Bien fou qui se serait aventuré à mettre une pièce sur un tel dénouement. Et pourtant, au terme d’une semaine d’échanges avec les responsables politiques de Nouvelle-Calédonie, venus à Paris à l’invitation du Premier ministre, le gouvernement a finalement arrêté une date pour le troisième et dernier référendum sur l’indépendance de l’archipel. Mieux, il a défini une période transitoire consécutive à la consultation - et ce, quel qu’en soit le résultat. Le 12 décembre 2021, le corps électoral calédonien, tel que défini par l’accord de Nouméa de 1998, devrait donc une troisième fois répondre à la question suivante : «Voulez-vous que la Nouvelle-Calédonie accède à la pleine souveraineté et devienne indépendante ?» Si, comme lors des deux précédents scrutins, le «non» l’emporte (avec 56,7 % des voix en 2019, puis 53,3 % en 2020), une période de transition de deux ans suivra pour définir le nouveau statut du Caillou – jusqu’à présent défini par l’accord de Nouméa signé en 1998. Si, au contraire, le oui sort en tête des urnes, la même période transitoire doit permettre au nouvel Etat d’organiser avec la France les transferts de souveraineté nécessaires. Dans les deux cas, ce changement institutionnel devra ensuite être soumis avant le 30 juin 2023 à un nouveau référendum, puis ratifié par Paris.
«Je dois vous avouer que le premier jour de ces discussions, notre décision n’était pas complètement prise sur la date de ce référendum», a confessé publiquement le ministre des Outre-Mer, Sébastien Lecornu, à la sortie du conseil des ministres, mercredi. Mais, a-t-il, ajouté, «ce temps à Paris était fait pour que la République, son Etat et, singulièrement, son gouvernement, prenne une initiative, dans son rôle et, je le dis tout de go, dans le respect strict des compétences qui sont les nôtres». De fait, Lecornu a rappelé que la définition du calendrier de la consultation relève de la compétence exclusive du gouvernement.

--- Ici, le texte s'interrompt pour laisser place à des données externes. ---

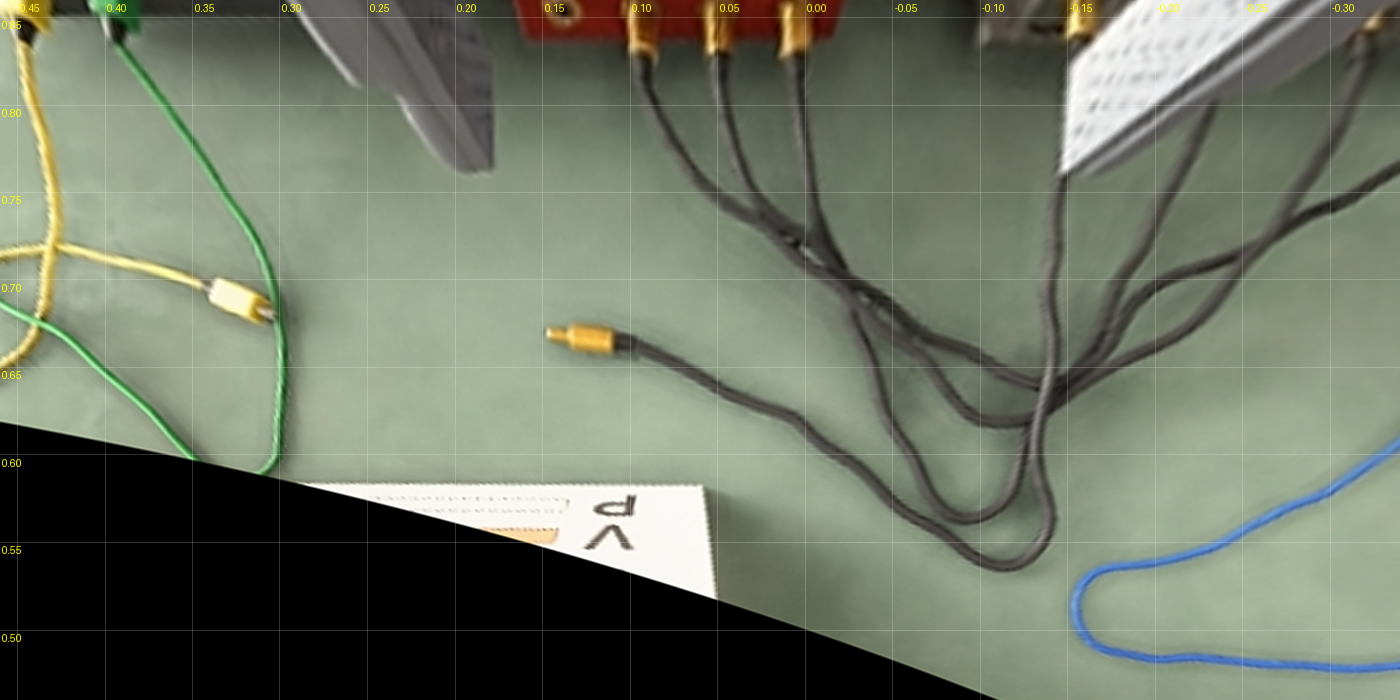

Il ne s’agit donc pas d’un accord obtenu avec les délégations venues en France. «Cette date ne fait pas l’objet d’un consensus», a convenu le ministre qui a néanmoins estimé que les échanges de la semaine avaient fait ressortir l’urgence à travailler sur le monde de l’après accord de Nouméa. D’ailleurs, les indépendantistes de l’Union calédonienne (UC), pourtant présents lors des discussions, n’ont pas tardé à précisé par voie de communiqué que «la position de l’Etat ne [les] engage pas. Elle n’a pas été validée par [leur] délégation». Quant à l’autre moitié du Front de libération nationale, kanak et socialiste (FLNKS) - l’UNI, de Paul Néaoutyine, elle n’avait tout bonnement pas répondu à l’invitation parisienne et a d’ores et déjà prévu de se rendre en métropole dans le courant de l’été. Le choix du ministre fait en revanche plutôt les affaires du camp non indépendantiste, qui s’était déjà positionné en faveur d’une consultation avant la fin de l’année 2021. «A défaut d’accord, il n’y a pas de refus, et quand il n’y a pas de refus c’est qu’il y a une entente... au moins une convergence», se rassure-t-on néanmoins l’entourage de Lecornu, satisfait d’avoir «tracé un chemin de clarté».
Une rencontre des délégations avec Macron
Incontestablement, il s’agit d’un succès politique pour Sébastien Lecornu, ministre des Outre-Mer, qui a la main sur ce dossier traditionnellement suivi par Matignon. Sa dernière visite sur le Caillou, remontant à octobre 2020, avait déjà favorablement impressionné les Calédoniens : Lecornu n’avait alors pas hésité à passer deux semaines à l’isolement pour ensuite passer huit jours sur le territoire, à rencontrer les acteurs politiques calédoniens. Avant de repartir, il avait réuni au débotté cinq élus loyalistes et cinq indépendantistes sur l’îlot de Leprédour, au nord de Nouméa, où il avait, selon ses mots, «forcé le dialogue» et renoué les négociations entre les deux camps, alors au point mort. Mais la deuxième vague du Covid-19 en métropole, puis la crise de l’usine de nickel du Sud en Nouvelle-Calédonie avaient distendu les liens. Ceux-ci sont désormais renoués.
La semaine calédonienne, qui doit se terminer jeudi, a été suivie de près par l’Elysée. Une rencontre des délégations de l’archipel avec Emmanuel Macron a finalement eu lieu mardi après-midi, après que ces dernières ont été informées du chemin sortie de l’accord de Nouméa.